I guess the reason there is that the list which is given to the next stream element is recomputed at every step.

Fibonacci stream (defined in Scaladocs for Stream) went somewhat better, it "simply" runs out of memory:

scala> import scala.math.BigInt
import scala.math.BigInt

scala> val fibs:Stream[BigInt] = BigInt(0) #:: BigInt(1) #:: fibs.zip(
     | fibs.tail).map(n=> {
     | n._1 + n._2})
fibs: Stream[scala.math.BigInt] = Stream(0, ?)

scala> fibs.take(10000)
res0: scala.collection.immutable.Stream[scala.math.BigInt] = Stream(0, ?)

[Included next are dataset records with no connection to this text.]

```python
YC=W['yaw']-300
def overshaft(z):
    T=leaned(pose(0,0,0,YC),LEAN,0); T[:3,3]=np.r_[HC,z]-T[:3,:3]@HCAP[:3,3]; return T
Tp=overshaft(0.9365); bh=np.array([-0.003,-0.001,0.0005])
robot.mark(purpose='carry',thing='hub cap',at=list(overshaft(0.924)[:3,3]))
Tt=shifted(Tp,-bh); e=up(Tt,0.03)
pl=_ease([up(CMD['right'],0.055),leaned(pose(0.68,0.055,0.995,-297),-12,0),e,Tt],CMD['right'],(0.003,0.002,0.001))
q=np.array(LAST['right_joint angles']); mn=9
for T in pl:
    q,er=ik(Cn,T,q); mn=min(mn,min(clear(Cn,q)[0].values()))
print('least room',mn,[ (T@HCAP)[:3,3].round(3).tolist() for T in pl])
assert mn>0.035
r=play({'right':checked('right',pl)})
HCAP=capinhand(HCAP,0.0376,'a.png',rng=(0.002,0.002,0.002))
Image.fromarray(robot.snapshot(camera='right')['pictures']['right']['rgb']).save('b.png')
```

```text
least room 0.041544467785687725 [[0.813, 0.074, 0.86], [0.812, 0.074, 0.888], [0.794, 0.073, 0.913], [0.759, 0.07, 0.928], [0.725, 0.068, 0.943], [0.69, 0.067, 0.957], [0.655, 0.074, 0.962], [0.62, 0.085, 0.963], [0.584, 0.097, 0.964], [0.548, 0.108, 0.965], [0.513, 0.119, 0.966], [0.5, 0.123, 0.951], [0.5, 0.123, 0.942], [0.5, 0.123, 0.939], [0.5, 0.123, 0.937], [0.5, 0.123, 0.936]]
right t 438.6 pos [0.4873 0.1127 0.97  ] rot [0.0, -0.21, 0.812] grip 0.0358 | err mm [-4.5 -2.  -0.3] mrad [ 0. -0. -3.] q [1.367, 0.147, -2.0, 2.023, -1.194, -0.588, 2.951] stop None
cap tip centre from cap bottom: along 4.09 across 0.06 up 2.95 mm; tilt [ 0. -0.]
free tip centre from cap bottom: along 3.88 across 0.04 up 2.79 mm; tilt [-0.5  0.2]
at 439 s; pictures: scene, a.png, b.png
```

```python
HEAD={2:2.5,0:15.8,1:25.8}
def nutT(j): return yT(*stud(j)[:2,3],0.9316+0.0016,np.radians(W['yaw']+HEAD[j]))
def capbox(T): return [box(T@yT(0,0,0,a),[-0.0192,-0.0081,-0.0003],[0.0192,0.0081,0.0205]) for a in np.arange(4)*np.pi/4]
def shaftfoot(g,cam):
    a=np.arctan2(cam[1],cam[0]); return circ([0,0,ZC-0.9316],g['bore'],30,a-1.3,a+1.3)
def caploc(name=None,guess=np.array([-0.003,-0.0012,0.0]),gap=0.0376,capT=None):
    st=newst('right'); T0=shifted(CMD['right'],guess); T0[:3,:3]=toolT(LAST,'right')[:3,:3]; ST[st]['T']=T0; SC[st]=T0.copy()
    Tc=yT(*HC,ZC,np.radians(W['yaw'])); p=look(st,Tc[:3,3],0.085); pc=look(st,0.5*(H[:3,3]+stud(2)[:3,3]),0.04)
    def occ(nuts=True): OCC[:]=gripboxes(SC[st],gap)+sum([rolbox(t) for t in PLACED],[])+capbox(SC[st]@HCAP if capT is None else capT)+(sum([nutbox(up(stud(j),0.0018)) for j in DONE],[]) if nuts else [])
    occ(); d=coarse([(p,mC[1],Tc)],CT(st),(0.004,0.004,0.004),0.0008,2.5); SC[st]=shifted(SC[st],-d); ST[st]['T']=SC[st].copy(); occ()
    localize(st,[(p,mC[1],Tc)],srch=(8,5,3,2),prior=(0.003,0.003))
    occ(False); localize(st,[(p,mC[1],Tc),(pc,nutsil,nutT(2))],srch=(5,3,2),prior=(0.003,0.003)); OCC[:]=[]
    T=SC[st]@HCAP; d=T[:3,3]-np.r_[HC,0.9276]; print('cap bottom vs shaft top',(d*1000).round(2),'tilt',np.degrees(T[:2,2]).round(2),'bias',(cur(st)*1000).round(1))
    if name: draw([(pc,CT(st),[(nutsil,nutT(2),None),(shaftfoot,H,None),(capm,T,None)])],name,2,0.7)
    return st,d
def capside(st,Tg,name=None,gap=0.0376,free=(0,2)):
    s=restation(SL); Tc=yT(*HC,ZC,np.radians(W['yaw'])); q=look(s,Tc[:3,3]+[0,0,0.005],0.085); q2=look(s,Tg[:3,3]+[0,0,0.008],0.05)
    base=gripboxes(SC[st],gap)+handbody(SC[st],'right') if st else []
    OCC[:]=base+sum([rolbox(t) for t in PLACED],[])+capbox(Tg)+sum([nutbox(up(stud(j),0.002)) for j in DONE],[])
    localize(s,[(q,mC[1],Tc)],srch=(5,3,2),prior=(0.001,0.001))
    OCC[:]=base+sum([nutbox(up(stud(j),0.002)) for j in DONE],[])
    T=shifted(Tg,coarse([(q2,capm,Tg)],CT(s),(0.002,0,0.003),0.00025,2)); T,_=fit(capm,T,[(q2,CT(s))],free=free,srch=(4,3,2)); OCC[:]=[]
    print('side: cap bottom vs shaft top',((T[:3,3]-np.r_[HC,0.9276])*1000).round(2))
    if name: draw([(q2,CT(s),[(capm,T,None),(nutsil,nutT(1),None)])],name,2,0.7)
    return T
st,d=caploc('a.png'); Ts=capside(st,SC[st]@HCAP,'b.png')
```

scala> fibs.take(10000).toList
res1: List[scala.math.BigInt] = List(0, 1, 1, 2, 3, 5, 8, 13, 21, 34, 55, 89, 144, 233, 377, 610, 987, 1597, 2584, 4181, 6765, 10946, 17711, 28657, 46368, 75025, 121393, 196418, 317811, 514229, 832040, 1346269, 2178309, 3524578, 5702887, 9227465, 14930352, 24157817, 39088169, 63245986, 102334155, 165580141, 267914296, 433494437, 701408733, 1134903170, 1836311903, 2971215073, 4807526976, 7778742049, 12586269025, 20365011074, 32951280099, 53316291173, 86267571272, 139583862445, 225851433717, 365435296162, 591286729879, 956722026041, 1548008755920, 2504730781961, 4052739537881, 6557470319842, 10610209857723, 17167680177565, 27777890035288, 44945570212853, 72723460248141, 117669030460994, 190392490709135, 308061521170129, 498454011879264, 806515533049393, 1304969544928657, 2111485077978050,...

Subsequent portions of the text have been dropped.